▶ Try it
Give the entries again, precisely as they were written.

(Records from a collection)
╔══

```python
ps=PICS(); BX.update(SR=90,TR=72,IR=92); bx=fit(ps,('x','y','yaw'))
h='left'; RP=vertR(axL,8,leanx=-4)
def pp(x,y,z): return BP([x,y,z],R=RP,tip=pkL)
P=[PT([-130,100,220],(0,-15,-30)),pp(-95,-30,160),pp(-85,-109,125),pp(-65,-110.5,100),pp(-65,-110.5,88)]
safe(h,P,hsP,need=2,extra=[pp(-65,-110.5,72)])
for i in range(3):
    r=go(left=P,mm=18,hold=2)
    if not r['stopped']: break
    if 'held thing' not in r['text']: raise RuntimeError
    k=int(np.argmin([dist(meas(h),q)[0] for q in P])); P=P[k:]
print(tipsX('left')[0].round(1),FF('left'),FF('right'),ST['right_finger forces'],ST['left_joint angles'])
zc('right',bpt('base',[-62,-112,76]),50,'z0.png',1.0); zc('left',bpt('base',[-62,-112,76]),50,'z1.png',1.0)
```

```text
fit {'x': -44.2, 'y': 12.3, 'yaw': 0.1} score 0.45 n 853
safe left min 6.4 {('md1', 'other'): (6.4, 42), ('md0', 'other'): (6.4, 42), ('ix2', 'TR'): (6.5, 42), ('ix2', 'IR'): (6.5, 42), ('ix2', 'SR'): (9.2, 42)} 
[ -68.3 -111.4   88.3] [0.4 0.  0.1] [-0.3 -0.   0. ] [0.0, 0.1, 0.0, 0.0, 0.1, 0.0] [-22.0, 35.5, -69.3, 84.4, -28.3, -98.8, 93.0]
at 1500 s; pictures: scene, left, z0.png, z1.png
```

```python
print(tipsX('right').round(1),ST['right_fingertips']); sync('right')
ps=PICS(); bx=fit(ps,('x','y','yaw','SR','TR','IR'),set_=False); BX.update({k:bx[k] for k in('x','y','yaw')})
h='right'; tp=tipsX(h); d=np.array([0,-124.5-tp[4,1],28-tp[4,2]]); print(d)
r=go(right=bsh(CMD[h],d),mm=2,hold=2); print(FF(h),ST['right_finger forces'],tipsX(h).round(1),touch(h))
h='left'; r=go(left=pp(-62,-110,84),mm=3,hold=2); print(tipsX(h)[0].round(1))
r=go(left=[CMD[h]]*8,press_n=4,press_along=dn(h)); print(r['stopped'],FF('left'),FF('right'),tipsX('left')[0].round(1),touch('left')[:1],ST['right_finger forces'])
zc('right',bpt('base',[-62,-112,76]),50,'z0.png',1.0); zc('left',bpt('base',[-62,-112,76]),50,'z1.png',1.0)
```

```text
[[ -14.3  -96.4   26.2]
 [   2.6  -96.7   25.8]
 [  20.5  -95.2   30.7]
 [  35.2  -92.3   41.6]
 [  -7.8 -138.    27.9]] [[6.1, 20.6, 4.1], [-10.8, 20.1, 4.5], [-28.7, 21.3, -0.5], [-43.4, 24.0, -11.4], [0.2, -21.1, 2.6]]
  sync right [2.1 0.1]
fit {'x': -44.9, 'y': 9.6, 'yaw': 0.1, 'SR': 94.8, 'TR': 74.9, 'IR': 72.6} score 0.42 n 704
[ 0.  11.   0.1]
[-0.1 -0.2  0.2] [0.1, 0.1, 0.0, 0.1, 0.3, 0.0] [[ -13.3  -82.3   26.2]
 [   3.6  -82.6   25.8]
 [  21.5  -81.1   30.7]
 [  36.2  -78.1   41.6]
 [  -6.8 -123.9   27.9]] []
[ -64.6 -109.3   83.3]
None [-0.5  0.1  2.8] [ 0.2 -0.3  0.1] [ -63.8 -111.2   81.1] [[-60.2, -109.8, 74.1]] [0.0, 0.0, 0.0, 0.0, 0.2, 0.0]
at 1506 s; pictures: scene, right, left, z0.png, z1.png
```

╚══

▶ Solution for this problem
```python
ps=PICS(); BX.update(SR=90,TR=72,IR=92); bx=fit(ps,('x','y','yaw'))
h='left'; RP=vertR(axL,8,leanx=-4)
def pp(x,y,z): return BP([x,y,z],R=RP,tip=pkL)
P=[PT([-130,100,220],(0,-15,-30)),pp(-95,-30,160),pp(-85,-109,125),pp(-65,-110.5,100),pp(-65,-110.5,88)]
safe(h,P,hsP,need=2,extra=[pp(-65,-110.5,72)])
for i in range(3):
    r=go(left=P,mm=18,hold=2)
    if not r['stopped']: break
    if 'held thing' not in r['text']: raise RuntimeError
    k=int(np.argmin([dist(meas(h),q)[0] for q in P])); P=P[k:]
print(tipsX('left')[0].round(1),FF('left'),FF('right'),ST['right_finger forces'],ST['left_joint angles'])
zc('right',bpt('base',[-62,-112,76]),50,'z0.png',1.0); zc('left',bpt('base',[-62,-112,76]),50,'z1.png',1.0)
```

```text
fit {'x': -44.2, 'y': 12.3, 'yaw': 0.1} score 0.45 n 853
safe left min 6.4 {('md1', 'other'): (6.4, 42), ('md0', 'other'): (6.4, 42), ('ix2', 'TR'): (6.5, 42), ('ix2', 'IR'): (6.5, 42), ('ix2', 'SR'): (9.2, 42)} 
[ -68.3 -111.4   88.3] [0.4 0.  0.1] [-0.3 -0.   0. ] [0.0, 0.1, 0.0, 0.0, 0.1, 0.0] [-22.0, 35.5, -69.3, 84.4, -28.3, -98.8, 93.0]
at 1500 s; pictures: scene, left, z0.png, z1.png
```

```python
print(tipsX('right').round(1),ST['right_fingertips']); sync('right')
ps=PICS(); bx=fit(ps,('x','y','yaw','SR','TR','IR'),set_=False); BX.update({k:bx[k] for k in('x','y','yaw')})
h='right'; tp=tipsX(h); d=np.array([0,-124.5-tp[4,1],28-tp[4,2]]); print(d)
r=go(right=bsh(CMD[h],d),mm=2,hold=2); print(FF(h),ST['right_finger forces'],tipsX(h).round(1),touch(h))
h='left'; r=go(left=pp(-62,-110,84),mm=3,hold=2); print(tipsX(h)[0].round(1))
r=go(left=[CMD[h]]*8,press_n=4,press_along=dn(h)); print(r['stopped'],FF('left'),FF('right'),tipsX('left')[0].round(1),touch('left')[:1],ST['right_finger forces'])
zc('right',bpt('base',[-62,-112,76]),50,'z0.png',1.0); zc('left',bpt('base',[-62,-112,76]),50,'z1.png',1.0)
```

```text
[[ -14.3  -96.4   26.2]
 [   2.6  -96.7   25.8]
 [  20.5  -95.2   30.7]
 [  35.2  -92.3   41.6]
 [  -7.8 -138.    27.9]] [[6.1, 20.6, 4.1], [-10.8, 20.1, 4.5], [-28.7, 21.3, -0.5], [-43.4, 24.0, -11.4], [0.2, -21.1, 2.6]]
  sync right [2.1 0.1]
fit {'x': -44.9, 'y': 9.6, 'yaw': 0.1, 'SR': 94.8, 'TR': 74.9, 'IR': 72.6} score 0.42 n 704
[ 0.  11.   0.1]
[-0.1 -0.2  0.2] [0.1, 0.1, 0.0, 0.1, 0.3, 0.0] [[ -13.3  -82.3   26.2]
 [   3.6  -82.6   25.8]
 [  21.5  -81.1   30.7]
 [  36.2  -78.1   41.6]
 [  -6.8 -123.9   27.9]] []
[ -64.6 -109.3   83.3]
None [-0.5  0.1  2.8] [ 0.2 -0.3  0.1] [ -63.8 -111.2   81.1] [[-60.2, -109.8, 74.1]] [0.0, 0.0, 0.0, 0.0, 0.2, 0.0]
at 1506 s; pictures: scene, right, left, z0.png, z1.png
```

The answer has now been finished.